Start Klassenkampf Frauen Misstrauensantrag gegen stv. Landeshauptmann scheitert

Misstrauensantrag gegen stv. Landeshauptmann scheitert

In Tirol wurde innerhalb kurzer Zeit bereits der zweite Misstrauensantrag gegen Mitglieder der Landesregierung vorbereitet. Dieses Mal richtete er sich gegen den Landeshauptmann-Stellvertreter Josef Geisler (ÖVP).

Innsbruck. In Tirol gehen seit Wochen die politischen Wogen hoch. Bei einem Treffen von Vertretern der Tiroler Landesregierung mit Gegnern des Baus eines Wasserkraftwerks beschimpfte LHStv Josef Geisler eine Umweltschützerin vor laufender Kamera als „widerwärtiges Luder“. Die ebenfalls anwesende, stellvertretende Landeshauptfrau der Grünen, Ingrid Felipe, in deren Richtung Geisler die Worte sagte, ignorierte die Aussage vor Ort und gibt wenig überzeugend an, nichts gehört zu haben. Bevor sich Geisler nach mehreren Tagen zu einer halbherzigen persönlichen Entschuldigung durchringen konnte, hatte er erklärt, dass „Luder“ in der Jägersprache einen Köder bezeichne und somit nicht zwingend negativ konnotiert sei.

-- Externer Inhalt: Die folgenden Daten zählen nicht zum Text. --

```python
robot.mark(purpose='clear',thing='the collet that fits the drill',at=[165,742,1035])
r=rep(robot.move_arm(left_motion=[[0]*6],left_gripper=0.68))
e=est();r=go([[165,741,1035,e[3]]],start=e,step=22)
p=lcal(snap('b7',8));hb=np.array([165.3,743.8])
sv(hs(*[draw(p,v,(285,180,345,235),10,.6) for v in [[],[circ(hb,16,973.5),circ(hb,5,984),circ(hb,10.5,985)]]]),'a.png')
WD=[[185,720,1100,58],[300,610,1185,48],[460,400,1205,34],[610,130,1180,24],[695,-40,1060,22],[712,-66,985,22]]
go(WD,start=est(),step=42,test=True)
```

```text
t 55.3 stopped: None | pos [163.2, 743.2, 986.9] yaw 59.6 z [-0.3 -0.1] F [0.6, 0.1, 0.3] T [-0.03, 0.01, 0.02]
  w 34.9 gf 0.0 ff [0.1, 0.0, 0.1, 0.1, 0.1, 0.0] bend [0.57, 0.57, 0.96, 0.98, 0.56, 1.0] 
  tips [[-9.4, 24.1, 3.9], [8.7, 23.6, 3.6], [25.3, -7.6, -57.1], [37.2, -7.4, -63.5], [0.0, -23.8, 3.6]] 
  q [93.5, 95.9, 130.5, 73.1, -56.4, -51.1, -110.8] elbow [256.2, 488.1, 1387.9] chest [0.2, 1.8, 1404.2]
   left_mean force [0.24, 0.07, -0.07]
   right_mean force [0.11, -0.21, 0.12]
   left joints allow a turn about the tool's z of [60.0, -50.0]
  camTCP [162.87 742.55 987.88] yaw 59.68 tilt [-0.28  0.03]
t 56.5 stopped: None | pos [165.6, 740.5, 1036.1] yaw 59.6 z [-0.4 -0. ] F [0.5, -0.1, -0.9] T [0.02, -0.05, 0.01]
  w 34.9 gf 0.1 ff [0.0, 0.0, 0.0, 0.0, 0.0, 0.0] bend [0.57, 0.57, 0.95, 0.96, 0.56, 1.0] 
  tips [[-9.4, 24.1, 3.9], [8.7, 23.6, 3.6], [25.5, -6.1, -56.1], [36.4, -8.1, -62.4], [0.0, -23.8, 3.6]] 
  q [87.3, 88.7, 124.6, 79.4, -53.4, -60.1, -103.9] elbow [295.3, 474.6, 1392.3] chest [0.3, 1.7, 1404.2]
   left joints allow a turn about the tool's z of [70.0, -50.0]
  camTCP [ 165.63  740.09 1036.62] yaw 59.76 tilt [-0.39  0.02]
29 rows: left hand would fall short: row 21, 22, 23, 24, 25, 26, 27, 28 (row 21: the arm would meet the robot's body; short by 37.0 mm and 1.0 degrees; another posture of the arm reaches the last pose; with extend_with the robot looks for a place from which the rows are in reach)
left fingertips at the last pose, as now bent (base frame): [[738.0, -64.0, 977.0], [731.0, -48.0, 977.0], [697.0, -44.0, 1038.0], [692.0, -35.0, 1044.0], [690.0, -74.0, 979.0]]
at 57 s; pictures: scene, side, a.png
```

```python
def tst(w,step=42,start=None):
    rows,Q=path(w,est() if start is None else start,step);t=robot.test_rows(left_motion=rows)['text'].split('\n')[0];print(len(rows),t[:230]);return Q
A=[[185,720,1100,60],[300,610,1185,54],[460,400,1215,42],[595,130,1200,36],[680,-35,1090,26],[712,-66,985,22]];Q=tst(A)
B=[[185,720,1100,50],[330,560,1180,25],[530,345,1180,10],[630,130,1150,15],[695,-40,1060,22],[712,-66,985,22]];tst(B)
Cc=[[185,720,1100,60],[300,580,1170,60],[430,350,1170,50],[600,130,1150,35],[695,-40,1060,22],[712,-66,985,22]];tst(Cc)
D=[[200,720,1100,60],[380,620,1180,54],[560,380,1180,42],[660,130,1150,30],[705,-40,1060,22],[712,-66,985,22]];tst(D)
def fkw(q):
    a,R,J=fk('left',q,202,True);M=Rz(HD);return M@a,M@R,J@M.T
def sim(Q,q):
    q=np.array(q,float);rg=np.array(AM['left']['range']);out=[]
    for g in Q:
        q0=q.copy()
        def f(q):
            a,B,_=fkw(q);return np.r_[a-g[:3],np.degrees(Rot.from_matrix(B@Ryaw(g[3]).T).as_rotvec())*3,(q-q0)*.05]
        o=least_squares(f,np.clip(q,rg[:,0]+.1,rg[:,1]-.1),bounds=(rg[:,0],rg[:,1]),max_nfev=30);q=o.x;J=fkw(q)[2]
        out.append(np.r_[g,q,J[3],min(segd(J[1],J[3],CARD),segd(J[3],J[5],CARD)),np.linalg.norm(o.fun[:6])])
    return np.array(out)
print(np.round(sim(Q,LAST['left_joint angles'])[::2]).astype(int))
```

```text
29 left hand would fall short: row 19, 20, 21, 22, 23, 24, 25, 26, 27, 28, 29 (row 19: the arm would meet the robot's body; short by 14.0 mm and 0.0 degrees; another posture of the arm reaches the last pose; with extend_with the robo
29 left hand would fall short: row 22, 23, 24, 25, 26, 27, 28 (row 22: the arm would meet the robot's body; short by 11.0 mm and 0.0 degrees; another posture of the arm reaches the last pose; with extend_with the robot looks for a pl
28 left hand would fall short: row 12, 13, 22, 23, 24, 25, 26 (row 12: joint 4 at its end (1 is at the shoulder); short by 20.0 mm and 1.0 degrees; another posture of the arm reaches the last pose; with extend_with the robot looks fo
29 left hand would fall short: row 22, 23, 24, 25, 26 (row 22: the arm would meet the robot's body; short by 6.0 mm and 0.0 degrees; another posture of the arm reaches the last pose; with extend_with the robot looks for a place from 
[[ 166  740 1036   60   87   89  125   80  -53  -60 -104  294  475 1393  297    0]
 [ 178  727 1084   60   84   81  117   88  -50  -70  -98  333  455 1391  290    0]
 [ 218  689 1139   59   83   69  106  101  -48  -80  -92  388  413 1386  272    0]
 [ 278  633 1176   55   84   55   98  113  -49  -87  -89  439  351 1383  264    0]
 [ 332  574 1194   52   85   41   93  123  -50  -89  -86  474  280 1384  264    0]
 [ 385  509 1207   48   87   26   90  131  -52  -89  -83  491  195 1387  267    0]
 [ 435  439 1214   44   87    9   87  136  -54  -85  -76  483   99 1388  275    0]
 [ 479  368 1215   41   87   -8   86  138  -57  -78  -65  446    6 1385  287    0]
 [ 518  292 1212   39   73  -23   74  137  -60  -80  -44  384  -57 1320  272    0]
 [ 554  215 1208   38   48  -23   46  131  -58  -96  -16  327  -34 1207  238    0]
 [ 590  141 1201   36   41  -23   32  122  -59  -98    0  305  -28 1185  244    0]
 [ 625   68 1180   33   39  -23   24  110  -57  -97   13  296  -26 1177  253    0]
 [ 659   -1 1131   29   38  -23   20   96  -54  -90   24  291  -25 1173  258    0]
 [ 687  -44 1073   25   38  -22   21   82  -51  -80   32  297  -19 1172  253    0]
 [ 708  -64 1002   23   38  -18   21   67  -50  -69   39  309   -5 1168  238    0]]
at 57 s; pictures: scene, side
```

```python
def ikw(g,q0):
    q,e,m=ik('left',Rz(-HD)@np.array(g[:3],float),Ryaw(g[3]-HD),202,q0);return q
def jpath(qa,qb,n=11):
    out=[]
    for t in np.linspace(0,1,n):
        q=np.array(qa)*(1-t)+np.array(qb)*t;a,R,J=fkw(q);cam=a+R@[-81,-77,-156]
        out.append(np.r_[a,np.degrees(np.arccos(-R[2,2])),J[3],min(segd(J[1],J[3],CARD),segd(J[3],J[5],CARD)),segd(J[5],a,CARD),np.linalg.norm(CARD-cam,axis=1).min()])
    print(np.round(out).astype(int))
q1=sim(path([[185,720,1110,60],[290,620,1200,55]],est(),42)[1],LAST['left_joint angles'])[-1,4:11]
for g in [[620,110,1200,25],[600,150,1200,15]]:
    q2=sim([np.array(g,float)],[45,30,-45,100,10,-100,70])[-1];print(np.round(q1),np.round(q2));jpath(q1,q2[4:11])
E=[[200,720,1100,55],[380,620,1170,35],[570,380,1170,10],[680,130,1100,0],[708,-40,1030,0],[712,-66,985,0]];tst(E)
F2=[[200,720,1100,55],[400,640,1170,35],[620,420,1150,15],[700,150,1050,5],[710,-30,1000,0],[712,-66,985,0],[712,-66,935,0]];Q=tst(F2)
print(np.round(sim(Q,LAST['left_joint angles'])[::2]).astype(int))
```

Die Opposition bereitete nun einen Misstrauensantrag gegen Josef Geisler vor. Der Aufhänger für den Antrag war zwar die Aussage Geislers gegenüber der Umweltschützerin, wurde aber um viele Punkte erweitert (Gatterjagd, Achenseebahn, Sport-Events). Diese Erweiterung dient der SPÖ Tirol nun als Begründung, den Antrag nicht zu unterstützen, sodass der Antrag nicht das nötige Quorum an Unterschriften zur Behandlung im Landtag erreicht. So bewahren die Sozialdemokraten auch die sich damals entrüstet gezeigten Grünen davor, in der Angelegenheit eventuell gegen ihren Koalitionspartner zu stimmen.

Dornauers Anbiederungskurs

Gegen den Tiroler SP-Chef Georg Dornauer selbst werden immer wieder Sexismus-Vorwürfe laut. Ihm ist es offensichtlich egal, dass seine eigene Bundespartei Geislers Sager in einer Aussendung als „Gift für die demokratische Kultur“, was „man so nicht hinnehmen“ dürfe, bezeichnet hatte. Die SPÖ hatte bereits den Misstrauensantrag gegen Gesundheitslandesrat Tilg (ÖVP) lange hinausgezögert. Tilg wird von der Opposition für die späte Reaktion des Landes auf die Corona-Fälle in Ischgl verantwortlich gemacht.

Die Grundorganisation der Partei der Arbeit in Tirol erklärt, dass Misstrauensanträge Teil des politischen Spiels der bürgerlichen Parteien sind und nur dazu dienen, den Eindruck zu erwecken, bürgerliche Politik wäre eine Frage von Anstand und Kompetenz. Die GO der PdA betont, dass die Unterdrückung der Frau Teil des Kapitalismus ist und ihre Befreiung nicht auf einen korrekten Sprachgebrauch reduziert werden kann. Auch was den Kraftwerksbau und andere Fragen angeht, wird festgehalten, dass es egal ist, ob es von einem Politiker mit politisch korrektem Sprachgebrauch vorangetrieben wird oder nicht. Die Interessen der Arbeiterklasse, des Volkes und der Frauen werden von allen bürgerlichen Parteien in der Praxis denen des Kapitals untergeordnet.